Impact of lower realisations and higher input costs

Grasim Industries reported an 8 per cent dip in net profit for the fourth quarter ended March 31, 2012, at Rs.809 crore (Rs.879 crore). In a statement, the company attributed the dip in profit to lower realisations and higher input costs, mainly caustic soda and coal.

During the quarter, sales volumes of viscose staple fibre (VSF), its main product, grew 11 per cent led by higher exports, despite slowdown in the eurozone and new capacities in China. However, prices of VSF and other competing fibres were at their peak a year ago and VSF realisation for the quarter was down 16 per cent, the statement said. Cement sales volumes grew 9 per cent at 12.06 million tonnes.

Net sales were up 13 per cent at Rs.7,205 crore (Rs.6,398 crore). The operating profit was Rs.1,883 crore (Rs.1,480 crore) during the quarter.


The directors have recommended a dividend of Rs.22.5 per share (Rs.20) for the year 2011-12 when its net profit grew16 per cent to Rs.2,647 crore (Rs.2,279 crore). Revenue was up 17 per cent at Rs.25,244 crore (Rs.21,550 crore).

The operating profit increased by 17 per cent to Rs.6,320 crore (Rs.5,395 crore).

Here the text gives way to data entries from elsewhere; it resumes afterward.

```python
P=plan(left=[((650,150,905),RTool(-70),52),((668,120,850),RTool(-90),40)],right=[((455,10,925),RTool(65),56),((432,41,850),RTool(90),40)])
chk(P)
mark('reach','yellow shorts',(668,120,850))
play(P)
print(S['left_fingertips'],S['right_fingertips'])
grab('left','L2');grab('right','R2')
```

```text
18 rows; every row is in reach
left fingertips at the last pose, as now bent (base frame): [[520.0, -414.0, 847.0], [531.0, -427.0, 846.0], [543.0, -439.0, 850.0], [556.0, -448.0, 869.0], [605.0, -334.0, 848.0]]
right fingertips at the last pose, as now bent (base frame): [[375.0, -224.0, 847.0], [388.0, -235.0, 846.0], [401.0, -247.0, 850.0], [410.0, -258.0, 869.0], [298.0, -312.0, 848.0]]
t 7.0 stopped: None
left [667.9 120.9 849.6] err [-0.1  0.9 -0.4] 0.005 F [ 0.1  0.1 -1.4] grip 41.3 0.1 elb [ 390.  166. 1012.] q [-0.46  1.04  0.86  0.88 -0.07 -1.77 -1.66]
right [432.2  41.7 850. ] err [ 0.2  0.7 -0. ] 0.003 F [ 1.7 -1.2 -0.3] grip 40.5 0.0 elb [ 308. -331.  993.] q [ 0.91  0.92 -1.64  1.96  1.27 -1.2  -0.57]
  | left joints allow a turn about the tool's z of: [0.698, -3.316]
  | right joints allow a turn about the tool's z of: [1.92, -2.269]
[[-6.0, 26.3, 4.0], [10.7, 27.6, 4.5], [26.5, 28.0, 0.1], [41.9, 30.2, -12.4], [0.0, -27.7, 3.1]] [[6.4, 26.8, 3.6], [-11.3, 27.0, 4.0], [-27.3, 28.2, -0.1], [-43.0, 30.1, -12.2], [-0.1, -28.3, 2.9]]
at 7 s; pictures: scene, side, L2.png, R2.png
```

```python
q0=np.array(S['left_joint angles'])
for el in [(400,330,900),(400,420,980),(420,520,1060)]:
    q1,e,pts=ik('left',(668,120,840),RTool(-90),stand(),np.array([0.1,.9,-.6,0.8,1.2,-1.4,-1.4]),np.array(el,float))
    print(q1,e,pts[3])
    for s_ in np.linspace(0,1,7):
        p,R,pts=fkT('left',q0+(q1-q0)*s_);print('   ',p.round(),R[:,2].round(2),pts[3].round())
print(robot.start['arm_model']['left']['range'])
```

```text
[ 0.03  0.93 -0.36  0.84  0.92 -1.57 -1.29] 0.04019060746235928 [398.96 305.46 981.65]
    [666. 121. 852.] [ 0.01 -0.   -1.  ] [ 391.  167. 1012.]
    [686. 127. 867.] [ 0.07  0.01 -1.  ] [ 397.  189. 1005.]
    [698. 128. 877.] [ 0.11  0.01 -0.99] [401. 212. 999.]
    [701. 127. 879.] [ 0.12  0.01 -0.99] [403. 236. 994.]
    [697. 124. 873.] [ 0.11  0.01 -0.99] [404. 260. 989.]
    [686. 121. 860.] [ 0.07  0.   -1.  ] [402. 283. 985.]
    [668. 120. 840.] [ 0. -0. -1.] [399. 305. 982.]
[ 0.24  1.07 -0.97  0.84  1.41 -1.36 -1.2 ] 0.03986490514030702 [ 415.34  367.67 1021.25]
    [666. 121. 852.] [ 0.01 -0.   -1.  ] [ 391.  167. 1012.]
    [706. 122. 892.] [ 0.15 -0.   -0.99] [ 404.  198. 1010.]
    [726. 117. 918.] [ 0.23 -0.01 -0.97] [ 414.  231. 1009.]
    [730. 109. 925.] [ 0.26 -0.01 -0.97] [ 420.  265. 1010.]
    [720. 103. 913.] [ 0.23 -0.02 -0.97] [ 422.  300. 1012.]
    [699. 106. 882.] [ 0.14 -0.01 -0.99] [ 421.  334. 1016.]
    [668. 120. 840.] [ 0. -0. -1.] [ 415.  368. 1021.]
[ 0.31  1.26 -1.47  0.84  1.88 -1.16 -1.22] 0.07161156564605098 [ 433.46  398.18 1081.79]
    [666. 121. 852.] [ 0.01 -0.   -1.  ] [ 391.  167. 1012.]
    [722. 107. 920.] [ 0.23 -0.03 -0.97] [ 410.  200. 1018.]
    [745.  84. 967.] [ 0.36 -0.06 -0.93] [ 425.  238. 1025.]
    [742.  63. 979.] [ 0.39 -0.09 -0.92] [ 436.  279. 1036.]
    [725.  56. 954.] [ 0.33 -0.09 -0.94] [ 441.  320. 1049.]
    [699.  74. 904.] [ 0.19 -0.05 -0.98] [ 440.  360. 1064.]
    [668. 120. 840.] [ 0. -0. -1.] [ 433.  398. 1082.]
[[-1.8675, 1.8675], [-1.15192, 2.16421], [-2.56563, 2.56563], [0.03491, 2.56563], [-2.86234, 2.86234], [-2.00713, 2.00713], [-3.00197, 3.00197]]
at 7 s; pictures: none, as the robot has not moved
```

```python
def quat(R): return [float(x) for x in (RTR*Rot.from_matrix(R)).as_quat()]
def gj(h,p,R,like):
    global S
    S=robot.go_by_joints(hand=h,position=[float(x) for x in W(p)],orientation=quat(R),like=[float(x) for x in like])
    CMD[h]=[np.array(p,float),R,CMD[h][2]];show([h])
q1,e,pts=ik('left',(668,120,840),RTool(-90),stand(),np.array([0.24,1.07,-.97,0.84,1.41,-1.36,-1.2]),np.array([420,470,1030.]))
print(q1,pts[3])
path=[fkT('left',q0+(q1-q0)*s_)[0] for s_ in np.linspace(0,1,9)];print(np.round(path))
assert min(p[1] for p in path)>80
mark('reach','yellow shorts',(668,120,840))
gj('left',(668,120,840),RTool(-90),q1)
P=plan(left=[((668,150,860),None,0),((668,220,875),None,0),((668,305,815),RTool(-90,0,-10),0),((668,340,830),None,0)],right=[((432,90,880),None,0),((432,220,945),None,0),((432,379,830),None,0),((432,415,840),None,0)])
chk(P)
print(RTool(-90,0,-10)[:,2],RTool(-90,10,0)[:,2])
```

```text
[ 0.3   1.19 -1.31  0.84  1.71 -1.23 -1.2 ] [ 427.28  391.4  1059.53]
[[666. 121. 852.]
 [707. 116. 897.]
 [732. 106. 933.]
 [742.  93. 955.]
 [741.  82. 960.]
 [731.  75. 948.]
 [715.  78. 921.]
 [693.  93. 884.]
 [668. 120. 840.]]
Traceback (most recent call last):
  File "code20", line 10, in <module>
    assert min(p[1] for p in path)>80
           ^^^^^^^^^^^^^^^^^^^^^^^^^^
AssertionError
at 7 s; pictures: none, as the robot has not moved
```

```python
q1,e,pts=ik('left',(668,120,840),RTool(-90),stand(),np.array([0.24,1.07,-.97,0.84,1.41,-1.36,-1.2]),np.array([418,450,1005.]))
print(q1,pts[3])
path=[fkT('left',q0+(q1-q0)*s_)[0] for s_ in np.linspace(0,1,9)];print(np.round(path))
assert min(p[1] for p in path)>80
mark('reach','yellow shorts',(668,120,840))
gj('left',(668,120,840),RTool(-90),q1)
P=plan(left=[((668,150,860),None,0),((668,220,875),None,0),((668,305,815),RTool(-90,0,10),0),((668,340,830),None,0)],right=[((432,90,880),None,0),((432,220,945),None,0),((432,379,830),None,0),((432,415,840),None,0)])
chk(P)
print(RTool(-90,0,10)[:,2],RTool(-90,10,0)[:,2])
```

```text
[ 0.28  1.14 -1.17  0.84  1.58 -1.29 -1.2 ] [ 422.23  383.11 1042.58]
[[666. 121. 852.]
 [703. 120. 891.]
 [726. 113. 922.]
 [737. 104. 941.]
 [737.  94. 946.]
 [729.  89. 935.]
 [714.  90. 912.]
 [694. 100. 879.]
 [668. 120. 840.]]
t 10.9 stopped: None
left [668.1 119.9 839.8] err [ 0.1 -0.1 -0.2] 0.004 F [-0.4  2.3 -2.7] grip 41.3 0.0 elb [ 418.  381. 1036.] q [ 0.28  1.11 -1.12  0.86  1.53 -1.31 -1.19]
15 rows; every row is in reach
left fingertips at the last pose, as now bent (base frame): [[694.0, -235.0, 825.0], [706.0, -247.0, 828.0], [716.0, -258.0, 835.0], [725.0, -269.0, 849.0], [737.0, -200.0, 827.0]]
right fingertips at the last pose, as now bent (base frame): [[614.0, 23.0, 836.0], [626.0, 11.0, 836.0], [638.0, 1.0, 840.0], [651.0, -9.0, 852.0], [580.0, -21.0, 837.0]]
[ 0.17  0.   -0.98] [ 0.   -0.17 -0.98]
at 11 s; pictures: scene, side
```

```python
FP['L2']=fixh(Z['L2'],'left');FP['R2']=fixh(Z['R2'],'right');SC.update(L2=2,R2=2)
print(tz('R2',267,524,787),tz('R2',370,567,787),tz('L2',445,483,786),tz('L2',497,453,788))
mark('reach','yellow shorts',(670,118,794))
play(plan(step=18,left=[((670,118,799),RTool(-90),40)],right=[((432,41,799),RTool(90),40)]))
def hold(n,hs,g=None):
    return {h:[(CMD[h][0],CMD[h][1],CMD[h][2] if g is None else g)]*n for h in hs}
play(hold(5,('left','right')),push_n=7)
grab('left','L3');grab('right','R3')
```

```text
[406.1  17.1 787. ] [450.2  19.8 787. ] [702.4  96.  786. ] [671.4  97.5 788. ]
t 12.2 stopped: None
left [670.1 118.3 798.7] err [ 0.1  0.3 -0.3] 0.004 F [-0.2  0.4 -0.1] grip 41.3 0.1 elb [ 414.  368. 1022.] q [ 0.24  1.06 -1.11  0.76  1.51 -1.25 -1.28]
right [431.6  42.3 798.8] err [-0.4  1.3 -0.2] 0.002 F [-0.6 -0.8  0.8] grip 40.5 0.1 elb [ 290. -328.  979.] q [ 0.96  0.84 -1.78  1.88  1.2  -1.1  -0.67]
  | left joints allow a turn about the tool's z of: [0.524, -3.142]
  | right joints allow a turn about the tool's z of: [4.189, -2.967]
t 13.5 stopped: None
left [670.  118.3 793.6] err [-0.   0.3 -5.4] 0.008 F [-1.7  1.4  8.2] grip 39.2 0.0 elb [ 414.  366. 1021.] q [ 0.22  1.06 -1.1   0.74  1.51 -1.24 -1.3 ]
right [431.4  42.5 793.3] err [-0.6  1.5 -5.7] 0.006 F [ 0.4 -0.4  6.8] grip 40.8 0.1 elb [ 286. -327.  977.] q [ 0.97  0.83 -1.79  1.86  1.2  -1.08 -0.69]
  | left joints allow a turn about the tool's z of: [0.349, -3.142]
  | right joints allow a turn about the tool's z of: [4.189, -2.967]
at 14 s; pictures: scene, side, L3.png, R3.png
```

The company is raising VSF and cement capacities by 50 per cent and 20 per cent, respectively by 2014 which will translate into an additional 1.56 lakh tonnes of VSF and 10.2 million tonnes of cement capacity. In its outlook for VSF, the statement said, stability in the eurozone and macro-economic policies would influence demand. In its outlook for cement, it said, despite 8 per cent projected growth in demand, the surplus scenario was likely to continue for three years. In the present context, rising energy costs posed a challenge to both the businesses.